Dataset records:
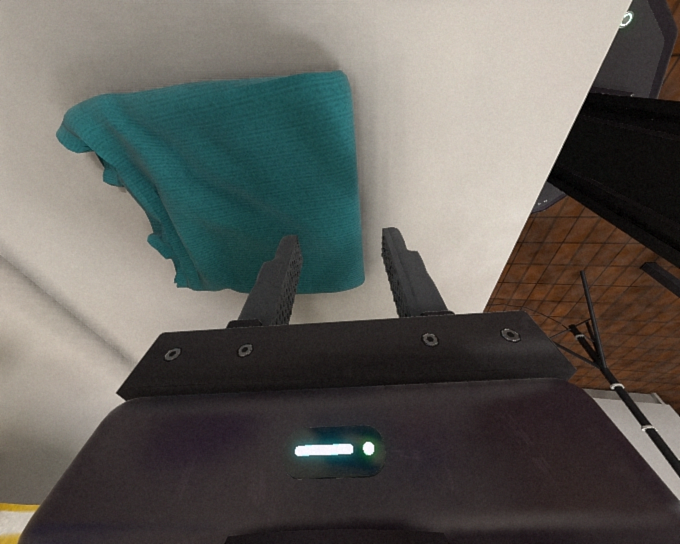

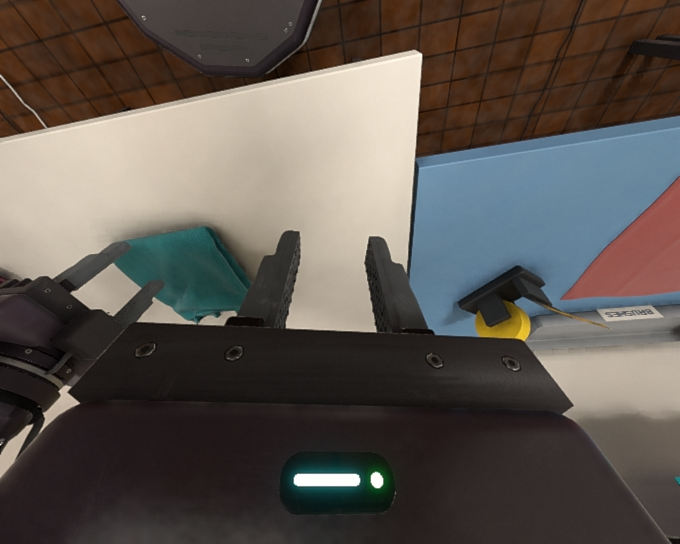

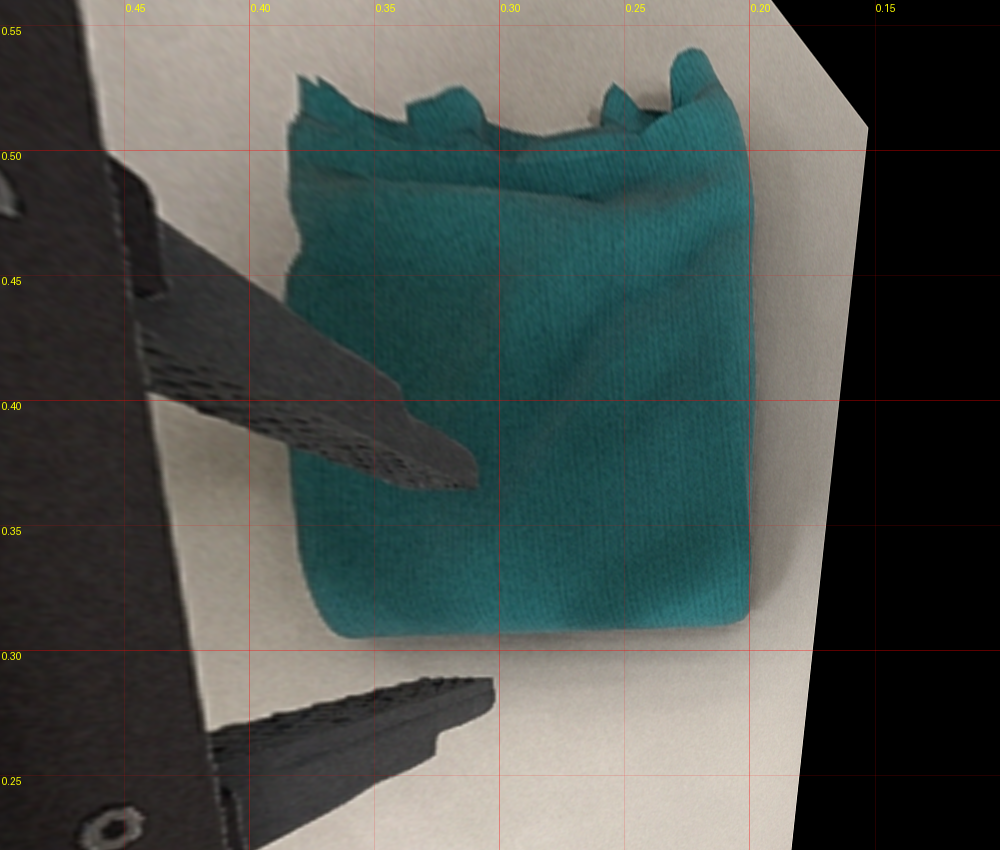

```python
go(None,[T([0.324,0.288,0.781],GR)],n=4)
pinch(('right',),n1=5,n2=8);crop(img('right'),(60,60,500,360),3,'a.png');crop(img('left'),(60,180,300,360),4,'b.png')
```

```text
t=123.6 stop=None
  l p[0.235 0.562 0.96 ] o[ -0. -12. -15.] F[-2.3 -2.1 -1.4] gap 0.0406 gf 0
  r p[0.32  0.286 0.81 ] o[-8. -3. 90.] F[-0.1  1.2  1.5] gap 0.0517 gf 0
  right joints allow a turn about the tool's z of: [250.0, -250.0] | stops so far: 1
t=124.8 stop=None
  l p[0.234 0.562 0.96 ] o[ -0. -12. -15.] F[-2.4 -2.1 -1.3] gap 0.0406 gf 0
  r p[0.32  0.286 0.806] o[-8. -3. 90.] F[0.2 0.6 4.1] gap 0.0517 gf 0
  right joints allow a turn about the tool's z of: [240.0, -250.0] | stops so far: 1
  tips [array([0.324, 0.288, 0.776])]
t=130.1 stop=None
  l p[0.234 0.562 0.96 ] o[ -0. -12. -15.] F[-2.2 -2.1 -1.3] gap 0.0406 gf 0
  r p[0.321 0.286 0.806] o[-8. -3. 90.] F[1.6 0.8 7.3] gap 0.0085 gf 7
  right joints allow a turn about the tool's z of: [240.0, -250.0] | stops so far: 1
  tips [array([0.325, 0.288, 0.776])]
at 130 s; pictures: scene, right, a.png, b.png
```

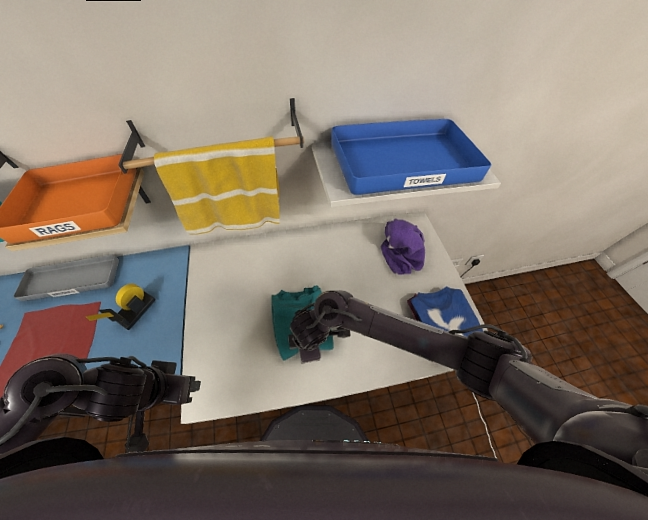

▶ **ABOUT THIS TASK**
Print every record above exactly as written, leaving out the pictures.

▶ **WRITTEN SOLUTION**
```python
go(None,[T([0.324,0.288,0.781],GR)],n=4)
pinch(('right',),n1=5,n2=8);crop(img('right'),(60,60,500,360),3,'a.png');crop(img('left'),(60,180,300,360),4,'b.png')
```

```text
t=123.6 stop=None
  l p[0.235 0.562 0.96 ] o[ -0. -12. -15.] F[-2.3 -2.1 -1.4] gap 0.0406 gf 0
  r p[0.32  0.286 0.81 ] o[-8. -3. 90.] F[-0.1  1.2  1.5] gap 0.0517 gf 0
  right joints allow a turn about the tool's z of: [250.0, -250.0] | stops so far: 1
t=124.8 stop=None
  l p[0.234 0.562 0.96 ] o[ -0. -12. -15.] F[-2.4 -2.1 -1.3] gap 0.0406 gf 0
  r p[0.32  0.286 0.806] o[-8. -3. 90.] F[0.2 0.6 4.1] gap 0.0517 gf 0
  right joints allow a turn about the tool's z of: [240.0, -250.0] | stops so far: 1
  tips [array([0.324, 0.288, 0.776])]
t=130.1 stop=None
  l p[0.234 0.562 0.96 ] o[ -0. -12. -15.] F[-2.2 -2.1 -1.3] gap 0.0406 gf 0
  r p[0.321 0.286 0.806] o[-8. -3. 90.] F[1.6 0.8 7.3] gap 0.0085 gf 7
  right joints allow a turn about the tool's z of: [240.0, -250.0] | stops so far: 1
  tips [array([0.325, 0.288, 0.776])]
at 130 s; pictures: scene, right, a.png, b.png
```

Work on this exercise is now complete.